Algo más en contra de los cuidados
paliativos es el sentimiento de culpabilidad por «no haber hecho suficiente.» Suele afectar a
los allegados al paciente, y hace que el duelo sea aún más difícil y doloroso. Pongámonos en el lugar del hijo de una paciente terminal que ha decidido
renunciar al tratamiento y acudir a una unidad de cuidados
paliativos. No cabe duda de que ha sido una decisión difícil para esa paciente;
y también es seguro que su hijo habrá pasado alguna noche —o muchas—
preguntándose si es la decisión correcta, si no debería haberle insistido a su
madre para que probase algo más antes de darse por vencida…
El
remordimiento por no haber hecho algo más es un sentimiento terrible. Pero a
veces es necesario distinguir entre
cantidad y calidad. Tal vez se podrían haber hecho
más cosas por un paciente, haberle sometido a más cirugías o tratamientos, pero
¿habría mejorado eso su calidad de vida durante el final?
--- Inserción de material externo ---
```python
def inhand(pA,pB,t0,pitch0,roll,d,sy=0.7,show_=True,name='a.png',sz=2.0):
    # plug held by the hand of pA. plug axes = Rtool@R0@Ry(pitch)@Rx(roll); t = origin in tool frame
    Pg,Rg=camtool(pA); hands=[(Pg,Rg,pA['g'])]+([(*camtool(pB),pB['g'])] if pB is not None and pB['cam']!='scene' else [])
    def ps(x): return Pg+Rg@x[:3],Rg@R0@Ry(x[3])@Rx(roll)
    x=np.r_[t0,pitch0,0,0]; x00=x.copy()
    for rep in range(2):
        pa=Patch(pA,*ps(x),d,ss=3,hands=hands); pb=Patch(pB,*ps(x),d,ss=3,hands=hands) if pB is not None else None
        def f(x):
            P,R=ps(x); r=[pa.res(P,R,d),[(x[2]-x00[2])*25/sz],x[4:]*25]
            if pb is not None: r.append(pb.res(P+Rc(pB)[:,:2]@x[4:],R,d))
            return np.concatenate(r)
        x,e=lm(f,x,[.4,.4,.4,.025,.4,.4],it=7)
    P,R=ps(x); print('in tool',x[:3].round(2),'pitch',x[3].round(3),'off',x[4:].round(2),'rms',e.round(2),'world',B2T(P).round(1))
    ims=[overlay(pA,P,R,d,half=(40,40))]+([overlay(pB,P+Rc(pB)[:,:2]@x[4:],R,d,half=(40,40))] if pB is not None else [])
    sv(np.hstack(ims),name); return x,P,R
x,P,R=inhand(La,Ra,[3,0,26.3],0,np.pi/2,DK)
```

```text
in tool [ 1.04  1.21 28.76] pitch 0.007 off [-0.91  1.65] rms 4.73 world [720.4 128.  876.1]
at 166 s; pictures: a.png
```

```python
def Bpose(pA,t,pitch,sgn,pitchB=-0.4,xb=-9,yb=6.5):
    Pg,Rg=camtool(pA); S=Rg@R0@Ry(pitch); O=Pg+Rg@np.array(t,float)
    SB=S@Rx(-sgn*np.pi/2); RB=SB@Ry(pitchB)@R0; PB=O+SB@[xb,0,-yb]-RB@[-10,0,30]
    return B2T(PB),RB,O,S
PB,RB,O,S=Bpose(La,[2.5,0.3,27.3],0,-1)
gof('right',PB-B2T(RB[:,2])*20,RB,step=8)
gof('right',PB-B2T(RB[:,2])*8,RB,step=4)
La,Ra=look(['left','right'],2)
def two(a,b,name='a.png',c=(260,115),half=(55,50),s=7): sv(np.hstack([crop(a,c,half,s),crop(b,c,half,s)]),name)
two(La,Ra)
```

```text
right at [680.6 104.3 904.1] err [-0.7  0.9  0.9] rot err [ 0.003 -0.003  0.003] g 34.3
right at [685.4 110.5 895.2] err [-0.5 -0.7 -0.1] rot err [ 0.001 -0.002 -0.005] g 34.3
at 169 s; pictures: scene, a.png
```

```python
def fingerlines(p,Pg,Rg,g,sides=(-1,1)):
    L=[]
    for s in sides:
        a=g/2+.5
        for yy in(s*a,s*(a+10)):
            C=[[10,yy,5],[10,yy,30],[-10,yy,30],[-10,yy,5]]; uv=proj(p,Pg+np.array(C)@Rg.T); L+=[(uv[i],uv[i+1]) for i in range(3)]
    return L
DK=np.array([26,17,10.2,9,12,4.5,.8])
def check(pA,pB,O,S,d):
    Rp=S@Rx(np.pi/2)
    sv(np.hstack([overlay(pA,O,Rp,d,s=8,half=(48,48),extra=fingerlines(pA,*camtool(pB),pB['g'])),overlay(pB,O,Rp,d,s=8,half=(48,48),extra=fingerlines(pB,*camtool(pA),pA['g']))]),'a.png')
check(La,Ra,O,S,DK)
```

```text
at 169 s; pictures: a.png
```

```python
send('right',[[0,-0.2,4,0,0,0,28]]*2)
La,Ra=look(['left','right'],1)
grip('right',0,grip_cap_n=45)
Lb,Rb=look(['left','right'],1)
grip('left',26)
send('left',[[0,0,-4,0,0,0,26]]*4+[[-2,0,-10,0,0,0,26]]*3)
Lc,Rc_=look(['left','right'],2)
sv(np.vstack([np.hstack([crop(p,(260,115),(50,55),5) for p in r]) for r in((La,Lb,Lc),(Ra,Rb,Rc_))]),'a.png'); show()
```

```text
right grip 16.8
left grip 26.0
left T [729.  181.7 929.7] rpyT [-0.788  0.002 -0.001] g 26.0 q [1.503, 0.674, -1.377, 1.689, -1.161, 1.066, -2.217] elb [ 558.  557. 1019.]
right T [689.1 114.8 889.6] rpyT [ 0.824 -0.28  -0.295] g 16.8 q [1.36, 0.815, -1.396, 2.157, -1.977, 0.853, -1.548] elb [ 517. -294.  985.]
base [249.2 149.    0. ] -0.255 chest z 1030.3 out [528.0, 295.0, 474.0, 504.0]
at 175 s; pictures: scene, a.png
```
En la mayoría de los
casos, no. El camino más seguro para tener —dentro de lo que cabe— un final
feliz es aquel que no hay que recorrer en solitario. Aquel que está iluminado,
pero que no niega las sombras. Aquel en el que el viajero está acompañado por
personas que realmente se preocupan por él y su dolor, y que le darán consuelo
hasta el final. Aquel camino, en definitiva, que ofrecen los cuidados paliativos.
Todo lo dicho anteriormente va encaminado a demostrar que los cuidados paliativos tienen mucha más importancia de la que se les da en la actualidad. Según Elizabeth Kübler-Ross, «morir no debe significar nunca padecer el dolor. En la actualidad la medicina cuenta con medios adecuados para impedir el sufrimiento de los enfermos moribundos. Si ellos no sufren, si están instalados cómodamente, si son cuidados con cariño y si se tiene el coraje de llevarlos a sus casas —a todos, en la medida de lo posible—, entonces nadie protestará frente a la muerte.» Este es el enfoque que le dan los cuidados paliativos al final de la vida. Aunque es duro mirar a la muerte a la cara, debemos recordar que no tenemos que hacerlo solos; y quien reúna sus fuerzas para pedir ayuda y aceptar la muerte descubrirá el valor del consejo de Marco Aurelio: «no desdeñes la muerte; antes bien, acógela gustosamente, en la convicción de que esta también es una de las cosas que la naturaleza quiere».